4.2 Cela étant, il convient d'exprimer, à la lecture du jugement attaqué, une
certaine réserve quant à la manière dont les premiers juges ont conduit leur
raisonnement et examiné ces questions. Si l'on écarte les passages conséquents
repris des pièces médicales versées au dossier, les constatations de fait de la
juridiction cantonale sont peu nombreuses et, lorsqu'elles ne sont pas ambiguës
("on ne saurait ainsi d'emblée évoquer une comorbidité psychiatrique
particulièrement grave"), résultent plus d'impressions et de jugements de
valeur que d'une analyse objective de la situation ("si la situation du
recourant semble désormais figée depuis plusieurs années, c'est très
probablement avant tout parce qu'il a immédiatement acquis la conviction d'être
invalide", "l'on peut ainsi tout à fait se figurer qu'il a pu adopter la même
attitude [comportement extrêmement démonstratif] face aux psychiatres", "le
manque flagrant de collaboration explique très certainement pourquoi les
traitements médicaux sont restés inefficaces"). Si la motivation retenue par la
juridiction cantonale est discutable, il n'en demeure pas moins que le résultat
auquel elle a abouti n'est pas contraire au droit fédéral.

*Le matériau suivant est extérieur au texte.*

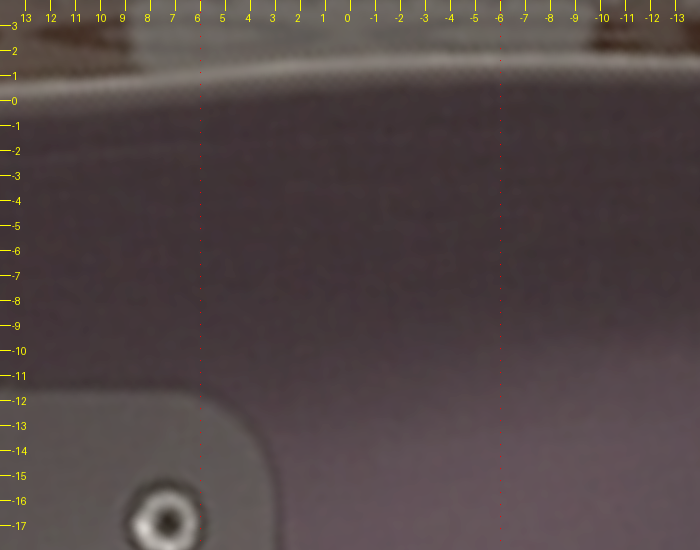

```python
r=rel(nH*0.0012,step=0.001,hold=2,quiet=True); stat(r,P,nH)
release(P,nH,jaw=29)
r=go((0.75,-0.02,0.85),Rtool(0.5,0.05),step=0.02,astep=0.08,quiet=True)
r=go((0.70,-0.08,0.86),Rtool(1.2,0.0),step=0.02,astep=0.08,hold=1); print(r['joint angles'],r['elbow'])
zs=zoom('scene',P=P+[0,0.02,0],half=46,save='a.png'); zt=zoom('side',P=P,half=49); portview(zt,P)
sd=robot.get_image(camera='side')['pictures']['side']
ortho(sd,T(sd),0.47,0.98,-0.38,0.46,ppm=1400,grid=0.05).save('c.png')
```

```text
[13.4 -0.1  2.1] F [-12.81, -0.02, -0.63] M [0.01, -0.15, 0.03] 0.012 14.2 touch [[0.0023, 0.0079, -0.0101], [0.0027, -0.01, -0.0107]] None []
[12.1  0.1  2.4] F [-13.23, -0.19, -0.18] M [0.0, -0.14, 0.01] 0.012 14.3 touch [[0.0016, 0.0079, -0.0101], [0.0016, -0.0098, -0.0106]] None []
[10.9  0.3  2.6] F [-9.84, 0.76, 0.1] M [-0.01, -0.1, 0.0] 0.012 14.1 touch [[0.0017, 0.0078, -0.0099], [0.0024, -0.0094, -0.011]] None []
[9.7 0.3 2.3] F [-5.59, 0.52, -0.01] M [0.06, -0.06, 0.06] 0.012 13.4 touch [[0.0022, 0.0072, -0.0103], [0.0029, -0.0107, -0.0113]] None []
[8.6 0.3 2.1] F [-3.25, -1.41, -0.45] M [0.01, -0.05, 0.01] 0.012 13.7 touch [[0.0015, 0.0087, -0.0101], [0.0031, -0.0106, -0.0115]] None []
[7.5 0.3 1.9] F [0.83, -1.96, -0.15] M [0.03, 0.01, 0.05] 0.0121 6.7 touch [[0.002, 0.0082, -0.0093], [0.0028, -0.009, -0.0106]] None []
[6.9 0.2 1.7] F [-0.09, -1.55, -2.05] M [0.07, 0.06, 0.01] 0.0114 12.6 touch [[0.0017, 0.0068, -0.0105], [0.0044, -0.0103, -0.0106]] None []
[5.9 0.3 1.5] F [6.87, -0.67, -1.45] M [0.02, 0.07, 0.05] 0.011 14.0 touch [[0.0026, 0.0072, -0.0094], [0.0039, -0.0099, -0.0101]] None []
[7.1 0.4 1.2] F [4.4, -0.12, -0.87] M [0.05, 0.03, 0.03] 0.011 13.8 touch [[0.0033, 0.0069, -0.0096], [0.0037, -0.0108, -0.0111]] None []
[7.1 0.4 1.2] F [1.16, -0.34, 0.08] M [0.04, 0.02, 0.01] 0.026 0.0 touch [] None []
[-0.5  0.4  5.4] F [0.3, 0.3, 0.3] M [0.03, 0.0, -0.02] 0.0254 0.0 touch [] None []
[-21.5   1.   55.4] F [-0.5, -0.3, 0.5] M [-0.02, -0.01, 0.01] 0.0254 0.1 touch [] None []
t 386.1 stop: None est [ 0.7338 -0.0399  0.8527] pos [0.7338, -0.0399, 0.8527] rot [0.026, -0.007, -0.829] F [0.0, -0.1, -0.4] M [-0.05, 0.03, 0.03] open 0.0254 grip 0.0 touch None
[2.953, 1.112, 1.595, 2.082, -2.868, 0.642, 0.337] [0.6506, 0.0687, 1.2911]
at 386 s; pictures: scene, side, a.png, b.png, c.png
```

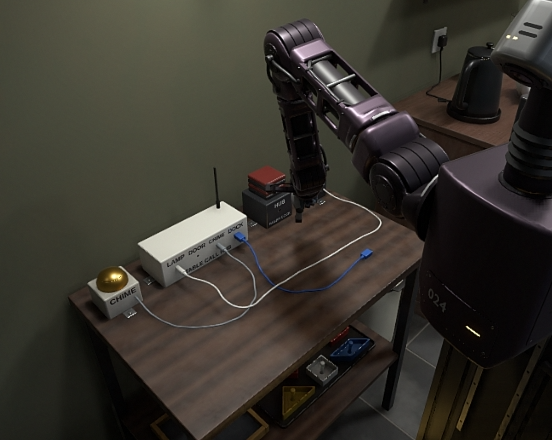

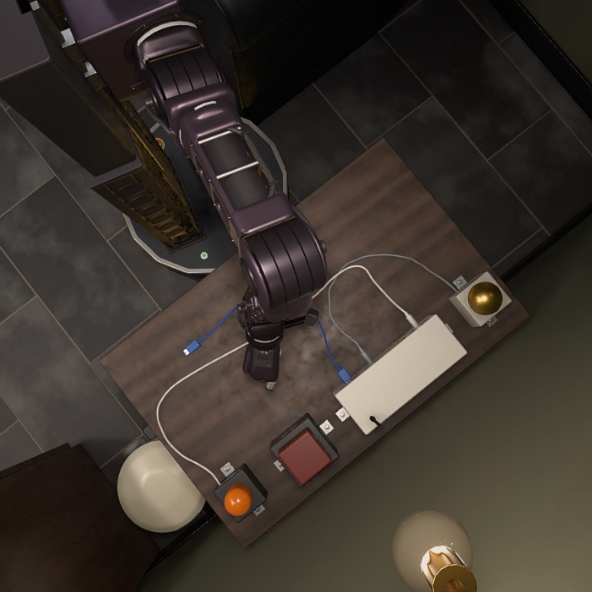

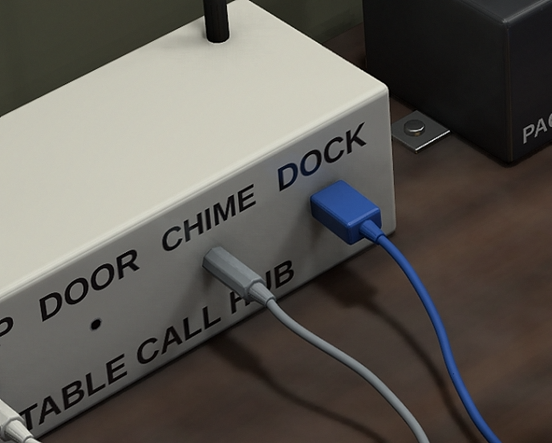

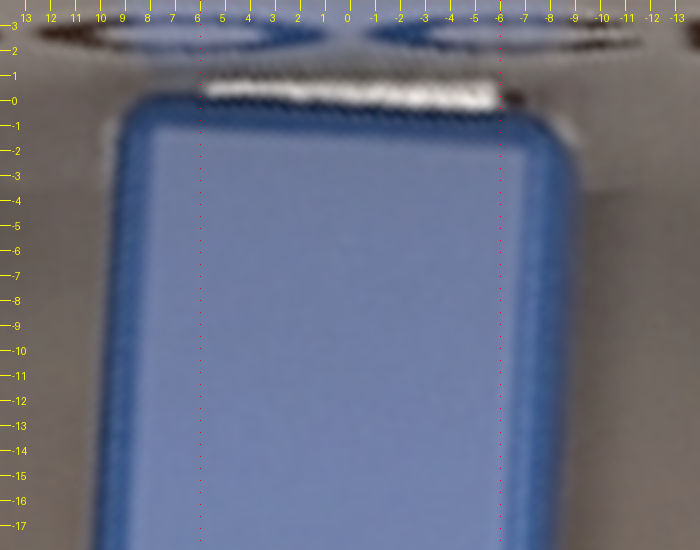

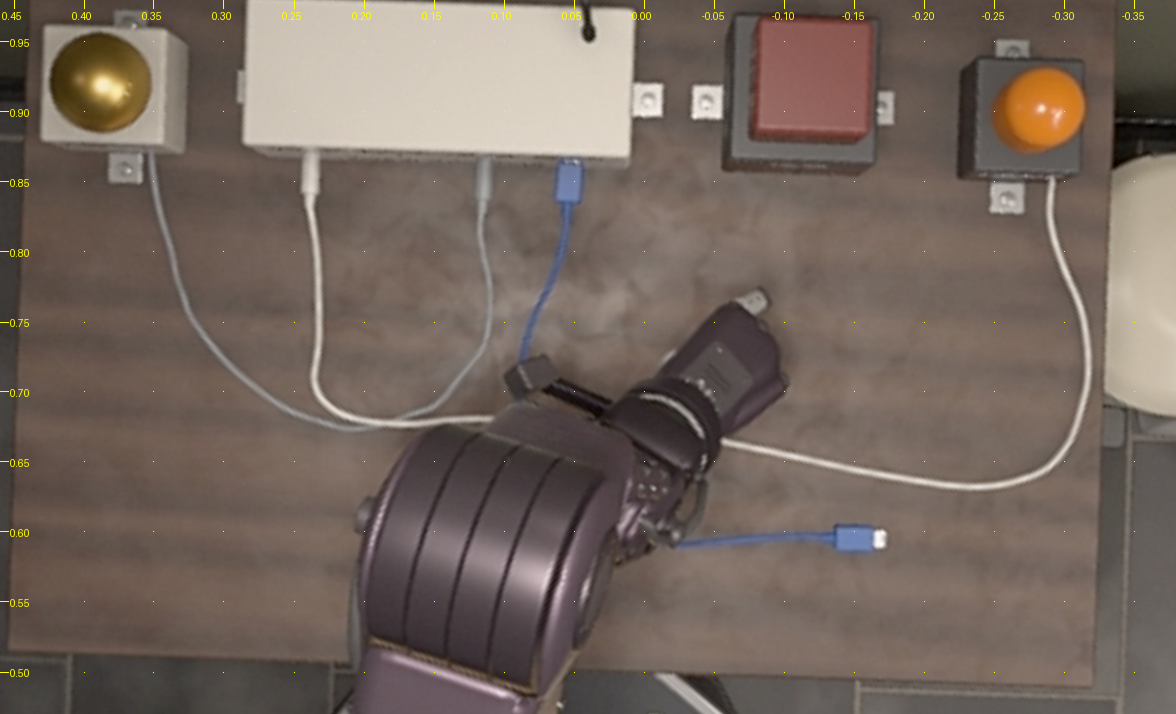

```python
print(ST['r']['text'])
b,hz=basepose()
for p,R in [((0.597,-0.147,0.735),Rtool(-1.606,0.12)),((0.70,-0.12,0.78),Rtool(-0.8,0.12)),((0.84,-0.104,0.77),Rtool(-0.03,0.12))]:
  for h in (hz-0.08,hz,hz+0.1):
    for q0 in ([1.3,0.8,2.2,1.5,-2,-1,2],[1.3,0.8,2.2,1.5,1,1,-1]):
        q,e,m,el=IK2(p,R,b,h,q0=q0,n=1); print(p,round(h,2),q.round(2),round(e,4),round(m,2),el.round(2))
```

4.3 Il n'est pas contesté que le recourant souffre de troubles de la lignée
dépressive. Pour autant, on ne saurait affirmer que ces troubles justifient à
eux seuls la reconnaissance d'une incapacité de travail pour des motifs
psychiatriques (comorbidité psychiatrique). Les renseignements médicaux versés
au dossier ne permettent pas d'établir, au degré de la vraisemblance
prépondérante, l'existence d'une affection psychique qui, en elle-même ou en
corrélation avec l'état douloureux, serait propre, par son importance, à
entraîner une limitation de longue durée de la capacité de travail. Si les
expertises de la Clinique Y.________ et de la doctoresse C.________ mentionnent
l'existence d'un épisode dépressif d'intensité moyenne, elles ne contiennent en
revanche pas de description clinique détaillée permettant de justifier à la
fois le diagnostic posé et l'intensité alléguée. Par ailleurs, il ressort
distinctement des expertises précitées que la symptomatologie dépressive s'est
installée progressivement en réaction à la problématique douloureuse (voir
également le rapport du docteur E.________ du 7 décembre 2006). Or, selon la
doctrine médicale, sur laquelle se fonde le Tribunal fédéral, les états
dépressifs constituent en règle générale des manifestations (réactives)
d'accompagnement des troubles somatoformes douloureux, de sorte qu'ils ne
sauraient, en principe, faire l'objet d'un diagnostic séparé, sauf à présenter
les caractères de sévérité susceptibles de les distinguer sans conteste d'un
tel trouble (ce qui est, par exemple, le cas en présence d'un état dépressif
majeur; ATF 130 V 352 consid. 3.3.1 in fine p. 358; voir également arrêt I 946/
05 du 11 mai 2007 consid. 4.4, in SVR 2007 IV n° 44 p. 144).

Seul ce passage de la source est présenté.